Wien (OTS) – Anlässlich des morgigen Starts der internationalen
Kampagne „16 Tage
gegen Gewalt an Frauen“ erinnert Meri Disoski, Frauensprecherin und
Frauenvorsitzende der Grünen, daran, dass in Österreich jede dritte
Frau im Laufe ihres Lebens Gewalt erlebt. „Das verpflichtet uns in
der Politik zu entschlossenem, wirksamem und ausreichend finanziertem
Gewaltschutz“, betont Disoski.
Sie verweist auf wichtige, längst überfällige Verbesserungen im
Gewaltschutz und in der Gewaltprävention, die in den vergangenen
Jahren mit Grüner Regierungsbeteiligung umgesetzt wurden – etwa die
finanzielle Absicherung der Gewaltschutzzentren sowie der Frauen- und
Mädchenberatungsstellen, den bundesländerübergreifenden Ausbau von
Frauenhäusern und die Einrichtung der ersten Gewaltambulanzen, die
gerichtsfeste Spurensicherung ermöglichen. Der letzte Woche im
Nationalrat diskutierte Bericht einer unabhängigen
Expert:innenkommission habe der ÖVP-Grünen-Regierung ausdrücklich
bestätigt, dass im Gewaltschutz wesentliche Fortschritte erzielt
wurden.
„Im Unterschied dazu legt die aktuelle Bundesregierung in
zentralen Bereichen den Rückwärtsgang ein“, kritisiert Disoski
scharf.

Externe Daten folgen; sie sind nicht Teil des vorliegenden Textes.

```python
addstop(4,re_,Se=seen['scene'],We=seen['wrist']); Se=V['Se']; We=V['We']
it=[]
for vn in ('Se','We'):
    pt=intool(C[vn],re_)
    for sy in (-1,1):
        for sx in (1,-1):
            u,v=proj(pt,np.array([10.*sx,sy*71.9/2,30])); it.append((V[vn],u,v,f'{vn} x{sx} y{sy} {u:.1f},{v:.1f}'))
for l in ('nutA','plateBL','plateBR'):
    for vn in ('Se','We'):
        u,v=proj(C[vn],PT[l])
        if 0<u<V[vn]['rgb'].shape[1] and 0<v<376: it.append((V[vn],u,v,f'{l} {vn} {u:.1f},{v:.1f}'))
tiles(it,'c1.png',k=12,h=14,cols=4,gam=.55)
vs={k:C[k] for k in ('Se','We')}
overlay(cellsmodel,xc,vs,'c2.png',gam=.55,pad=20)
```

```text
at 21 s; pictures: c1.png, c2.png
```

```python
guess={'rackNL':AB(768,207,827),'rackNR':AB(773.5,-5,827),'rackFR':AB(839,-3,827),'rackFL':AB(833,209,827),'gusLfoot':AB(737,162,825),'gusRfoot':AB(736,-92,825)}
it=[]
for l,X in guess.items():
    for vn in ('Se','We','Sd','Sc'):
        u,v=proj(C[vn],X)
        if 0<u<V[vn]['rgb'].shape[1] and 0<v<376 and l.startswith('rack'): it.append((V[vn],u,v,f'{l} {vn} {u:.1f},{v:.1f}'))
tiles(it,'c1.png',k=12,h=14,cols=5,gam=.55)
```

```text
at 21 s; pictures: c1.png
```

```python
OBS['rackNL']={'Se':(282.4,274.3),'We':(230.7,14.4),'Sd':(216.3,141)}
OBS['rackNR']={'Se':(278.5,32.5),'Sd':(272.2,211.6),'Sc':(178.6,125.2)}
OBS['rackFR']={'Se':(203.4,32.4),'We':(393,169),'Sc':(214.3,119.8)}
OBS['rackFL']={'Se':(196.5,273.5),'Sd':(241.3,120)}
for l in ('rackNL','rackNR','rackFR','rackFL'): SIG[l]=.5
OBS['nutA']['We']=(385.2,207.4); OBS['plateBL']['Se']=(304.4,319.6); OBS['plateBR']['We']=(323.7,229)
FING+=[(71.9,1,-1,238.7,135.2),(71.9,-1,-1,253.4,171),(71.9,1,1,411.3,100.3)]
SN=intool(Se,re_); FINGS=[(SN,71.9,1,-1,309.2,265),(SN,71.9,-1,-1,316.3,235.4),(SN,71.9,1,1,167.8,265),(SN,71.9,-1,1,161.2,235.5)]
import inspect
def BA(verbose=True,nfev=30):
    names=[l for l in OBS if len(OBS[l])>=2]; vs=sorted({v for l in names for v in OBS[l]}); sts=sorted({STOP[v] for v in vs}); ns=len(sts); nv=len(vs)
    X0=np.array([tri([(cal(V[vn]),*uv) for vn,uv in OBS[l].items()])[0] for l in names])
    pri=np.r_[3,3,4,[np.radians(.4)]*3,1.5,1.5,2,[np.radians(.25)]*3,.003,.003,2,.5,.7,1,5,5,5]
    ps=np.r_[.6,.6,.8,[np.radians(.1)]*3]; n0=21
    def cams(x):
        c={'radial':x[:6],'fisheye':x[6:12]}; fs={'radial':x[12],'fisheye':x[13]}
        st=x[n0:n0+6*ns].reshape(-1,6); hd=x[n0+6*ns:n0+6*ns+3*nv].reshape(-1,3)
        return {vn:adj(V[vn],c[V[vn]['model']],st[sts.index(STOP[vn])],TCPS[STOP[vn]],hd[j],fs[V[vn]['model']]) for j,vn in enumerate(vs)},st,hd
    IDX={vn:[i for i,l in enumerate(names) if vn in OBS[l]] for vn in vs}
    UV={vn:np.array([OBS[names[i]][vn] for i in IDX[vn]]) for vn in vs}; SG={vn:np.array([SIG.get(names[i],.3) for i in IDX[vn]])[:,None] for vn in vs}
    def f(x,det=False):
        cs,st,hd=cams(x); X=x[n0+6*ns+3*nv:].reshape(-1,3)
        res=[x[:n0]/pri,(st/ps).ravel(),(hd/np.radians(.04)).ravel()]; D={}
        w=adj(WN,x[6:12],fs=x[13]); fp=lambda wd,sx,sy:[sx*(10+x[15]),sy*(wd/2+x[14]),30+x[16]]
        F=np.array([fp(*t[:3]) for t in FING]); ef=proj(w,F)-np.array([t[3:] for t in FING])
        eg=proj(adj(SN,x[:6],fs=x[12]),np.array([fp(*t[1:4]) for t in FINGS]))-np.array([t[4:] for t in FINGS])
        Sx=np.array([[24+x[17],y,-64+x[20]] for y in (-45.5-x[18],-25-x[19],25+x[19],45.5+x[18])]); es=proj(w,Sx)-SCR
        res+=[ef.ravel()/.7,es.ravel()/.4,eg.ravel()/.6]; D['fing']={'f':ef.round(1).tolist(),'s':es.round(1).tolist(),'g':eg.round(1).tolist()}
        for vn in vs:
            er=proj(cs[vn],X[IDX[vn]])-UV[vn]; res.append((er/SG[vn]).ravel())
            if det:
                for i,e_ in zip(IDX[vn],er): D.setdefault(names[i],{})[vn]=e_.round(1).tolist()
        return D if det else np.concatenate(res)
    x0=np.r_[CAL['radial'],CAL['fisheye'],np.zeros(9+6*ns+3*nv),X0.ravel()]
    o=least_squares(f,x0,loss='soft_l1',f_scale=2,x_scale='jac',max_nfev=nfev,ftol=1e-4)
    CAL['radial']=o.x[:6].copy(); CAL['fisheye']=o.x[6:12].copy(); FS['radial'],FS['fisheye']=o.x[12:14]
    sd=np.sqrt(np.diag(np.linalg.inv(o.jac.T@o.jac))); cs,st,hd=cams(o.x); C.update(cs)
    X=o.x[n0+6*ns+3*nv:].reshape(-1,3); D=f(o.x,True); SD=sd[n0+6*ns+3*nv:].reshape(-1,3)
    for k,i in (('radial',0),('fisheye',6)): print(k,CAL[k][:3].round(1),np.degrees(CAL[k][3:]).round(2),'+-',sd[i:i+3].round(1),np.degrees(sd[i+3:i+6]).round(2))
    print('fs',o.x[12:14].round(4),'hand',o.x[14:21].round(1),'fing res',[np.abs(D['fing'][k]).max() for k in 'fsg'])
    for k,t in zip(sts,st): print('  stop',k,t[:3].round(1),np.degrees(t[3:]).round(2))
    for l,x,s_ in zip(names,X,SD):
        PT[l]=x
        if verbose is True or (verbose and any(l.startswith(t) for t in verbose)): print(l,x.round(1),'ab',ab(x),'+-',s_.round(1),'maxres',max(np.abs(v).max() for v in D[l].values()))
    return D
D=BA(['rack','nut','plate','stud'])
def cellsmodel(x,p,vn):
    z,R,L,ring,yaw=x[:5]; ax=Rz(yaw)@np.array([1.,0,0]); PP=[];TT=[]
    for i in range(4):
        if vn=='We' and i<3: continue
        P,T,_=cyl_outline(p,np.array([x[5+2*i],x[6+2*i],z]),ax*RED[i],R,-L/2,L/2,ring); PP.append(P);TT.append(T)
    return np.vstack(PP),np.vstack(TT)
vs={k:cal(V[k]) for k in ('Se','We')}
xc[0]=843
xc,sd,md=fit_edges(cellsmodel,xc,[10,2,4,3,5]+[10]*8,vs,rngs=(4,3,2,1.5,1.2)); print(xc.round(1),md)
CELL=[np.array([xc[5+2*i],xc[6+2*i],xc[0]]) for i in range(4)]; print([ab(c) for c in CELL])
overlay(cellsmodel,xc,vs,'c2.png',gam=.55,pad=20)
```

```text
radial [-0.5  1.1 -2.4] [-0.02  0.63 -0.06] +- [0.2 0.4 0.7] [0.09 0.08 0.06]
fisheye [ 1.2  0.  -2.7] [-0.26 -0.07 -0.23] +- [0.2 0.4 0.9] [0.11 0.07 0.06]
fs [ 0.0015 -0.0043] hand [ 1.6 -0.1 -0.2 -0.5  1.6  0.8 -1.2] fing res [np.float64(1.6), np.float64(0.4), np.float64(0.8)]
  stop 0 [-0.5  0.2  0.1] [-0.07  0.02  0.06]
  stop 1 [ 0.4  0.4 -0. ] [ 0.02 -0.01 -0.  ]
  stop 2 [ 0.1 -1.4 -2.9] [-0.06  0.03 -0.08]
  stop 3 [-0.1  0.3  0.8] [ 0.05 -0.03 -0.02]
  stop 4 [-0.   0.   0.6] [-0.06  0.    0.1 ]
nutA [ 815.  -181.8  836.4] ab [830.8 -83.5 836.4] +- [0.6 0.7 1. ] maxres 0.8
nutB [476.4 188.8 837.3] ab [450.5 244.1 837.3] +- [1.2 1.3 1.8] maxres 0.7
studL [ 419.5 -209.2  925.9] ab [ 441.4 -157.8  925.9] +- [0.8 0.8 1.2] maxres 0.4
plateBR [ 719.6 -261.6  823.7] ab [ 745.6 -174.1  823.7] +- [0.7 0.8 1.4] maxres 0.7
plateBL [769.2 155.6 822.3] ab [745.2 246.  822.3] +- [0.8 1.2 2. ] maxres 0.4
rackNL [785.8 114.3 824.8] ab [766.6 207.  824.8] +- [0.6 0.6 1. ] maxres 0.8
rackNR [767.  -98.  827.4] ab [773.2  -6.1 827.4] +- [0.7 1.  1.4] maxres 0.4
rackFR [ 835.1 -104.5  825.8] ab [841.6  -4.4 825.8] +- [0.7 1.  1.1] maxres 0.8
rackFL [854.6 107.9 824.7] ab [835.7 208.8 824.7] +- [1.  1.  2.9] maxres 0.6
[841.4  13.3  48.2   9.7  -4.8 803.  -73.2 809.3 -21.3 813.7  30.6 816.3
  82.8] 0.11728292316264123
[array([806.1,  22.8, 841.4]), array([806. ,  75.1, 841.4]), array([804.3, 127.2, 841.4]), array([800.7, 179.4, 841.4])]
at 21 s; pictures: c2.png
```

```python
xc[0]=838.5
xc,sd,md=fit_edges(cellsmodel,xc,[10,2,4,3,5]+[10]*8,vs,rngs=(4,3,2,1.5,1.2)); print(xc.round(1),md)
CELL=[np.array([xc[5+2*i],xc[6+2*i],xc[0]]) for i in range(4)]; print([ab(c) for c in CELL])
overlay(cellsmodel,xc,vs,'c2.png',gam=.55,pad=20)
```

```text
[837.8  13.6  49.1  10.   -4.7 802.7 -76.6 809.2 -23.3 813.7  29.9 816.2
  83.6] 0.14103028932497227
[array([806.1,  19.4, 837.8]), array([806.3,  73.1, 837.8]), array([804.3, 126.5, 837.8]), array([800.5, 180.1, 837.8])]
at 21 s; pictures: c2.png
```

ÖVP, SPÖ und NEOS haben das Gewaltschutzbudget nicht erhöht –
angesichts der hohen Inflation komme das einer realen Kürzung gleich.
Besonders hart treffe dies die Frauen- und Mädchenberatungsstellen,
die erst vor wenigen Tagen Alarm geschlagen haben: Förderungen durch
das Sozialministerium und das AMS bleiben aus oder werden gestoppt.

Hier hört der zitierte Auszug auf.